Водитель, белый от пыли, перекурил, старательно обилетил пассажиров, не велел детям высовываться в окна, и поехали. Долго пробирались сквозь стадо коров. Водитель давал сигналы, газовал, но коровы, будто под машиной родившись, по выражению водителя, может быть, принимая автобус за нестрашное животное, не расступались. Только на повертке автобус вырвался на простор.
– Она знает себе цену, – кричал водитель, – она знает, что полторы тьпци стоит, и мою зарплату знает.
Через три часа, выбеленные пылью, прибыли на станцию. Ну а дальше опять электричка. Еще три часа с молитвою – и Вятка. Тут троллейбус полчаса, пересадка, тут автобус еще полчаса, вот и день к вечеру, вот и общежитие, вот и Вера. Они никогда доселе, ни разу, в мыслях не было, чтоб обняться при встрече, а тут чуть ли не обнялись.
– Как тебя долго не было, ровно Великий пост, – сказала Вера. – Тебе повестка в суд. Но она на позавчера, так, может, и вовсе не ходить. С той же квартиры нас согнали, соседки могли и не знать, что мы здесь. Это опять этот дошлятина тянется.
– Ну, и отнеси на ту квартиру.
– Отнесу.
– Сестра в Святополье пожить зовет, – за чаем осторожно сказал Николай Иванович и замолчал.

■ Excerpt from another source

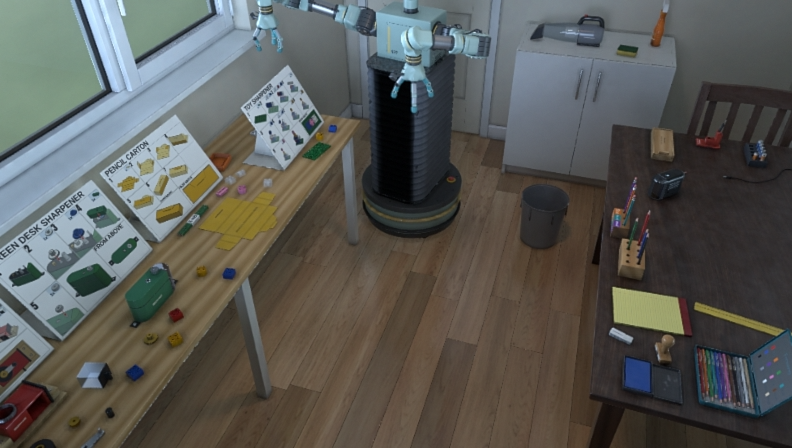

– Так и поживи. И ехал зря, мучился, послал бы письмо.
– Вместе с тобой зовет. Дом целый стоит.
Вера долго сидела, смотрела на свои руки, без дела вдруг лежащие на коленях.

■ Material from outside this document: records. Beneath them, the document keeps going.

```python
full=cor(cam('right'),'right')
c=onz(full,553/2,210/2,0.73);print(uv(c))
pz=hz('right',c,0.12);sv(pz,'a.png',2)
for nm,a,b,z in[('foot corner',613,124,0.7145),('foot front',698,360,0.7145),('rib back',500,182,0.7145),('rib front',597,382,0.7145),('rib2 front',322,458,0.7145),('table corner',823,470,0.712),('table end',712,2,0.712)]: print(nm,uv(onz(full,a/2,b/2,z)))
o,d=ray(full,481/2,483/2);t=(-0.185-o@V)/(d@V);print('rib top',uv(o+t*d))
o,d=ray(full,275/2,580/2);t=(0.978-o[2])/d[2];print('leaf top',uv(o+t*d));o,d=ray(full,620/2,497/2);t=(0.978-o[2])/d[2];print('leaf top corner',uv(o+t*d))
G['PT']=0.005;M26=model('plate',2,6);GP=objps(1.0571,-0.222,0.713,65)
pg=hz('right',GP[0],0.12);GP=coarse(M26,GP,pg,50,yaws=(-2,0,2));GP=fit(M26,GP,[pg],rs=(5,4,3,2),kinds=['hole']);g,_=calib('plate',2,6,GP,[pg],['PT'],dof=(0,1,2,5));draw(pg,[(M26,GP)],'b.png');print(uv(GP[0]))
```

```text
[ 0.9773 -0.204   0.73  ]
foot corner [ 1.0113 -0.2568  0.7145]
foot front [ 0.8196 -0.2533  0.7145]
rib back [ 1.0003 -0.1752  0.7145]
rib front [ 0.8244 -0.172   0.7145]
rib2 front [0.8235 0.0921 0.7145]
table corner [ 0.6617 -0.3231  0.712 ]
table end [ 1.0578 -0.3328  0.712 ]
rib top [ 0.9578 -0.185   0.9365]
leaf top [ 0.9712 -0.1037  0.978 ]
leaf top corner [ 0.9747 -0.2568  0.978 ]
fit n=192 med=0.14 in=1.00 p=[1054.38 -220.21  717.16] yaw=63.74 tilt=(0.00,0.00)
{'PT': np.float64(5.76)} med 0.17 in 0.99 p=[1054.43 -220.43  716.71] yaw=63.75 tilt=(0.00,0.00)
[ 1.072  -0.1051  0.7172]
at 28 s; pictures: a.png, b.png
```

– Ой, Николай да Иванович, не знаю, не знаю... И дети как? Я и в деревне-то не живала, мне и печь не истопить, тебя опозорю.
– Сестра и брат у меня там, очень душевные. Зовут. – Николай Иванович разволновался. – Корову сестра держит, картошки прикупим к зиме...
– Ты хоть расскажи, как съездил, как с Алексей Ивановичем убрались.
– А все, Вера, по-прайски, как Рая говорит, все по-прайски...
Утром они выехали. Всех вещей у них было две сумки. Оставили Кате Липатниковой доверенности на получение пенсий, адрес. В автобусе у Николая Ивановича нашлись даже знакомые. И пока они тащились от остановки до дома, Рая уже знала, что они приехали. Бежала навстречу.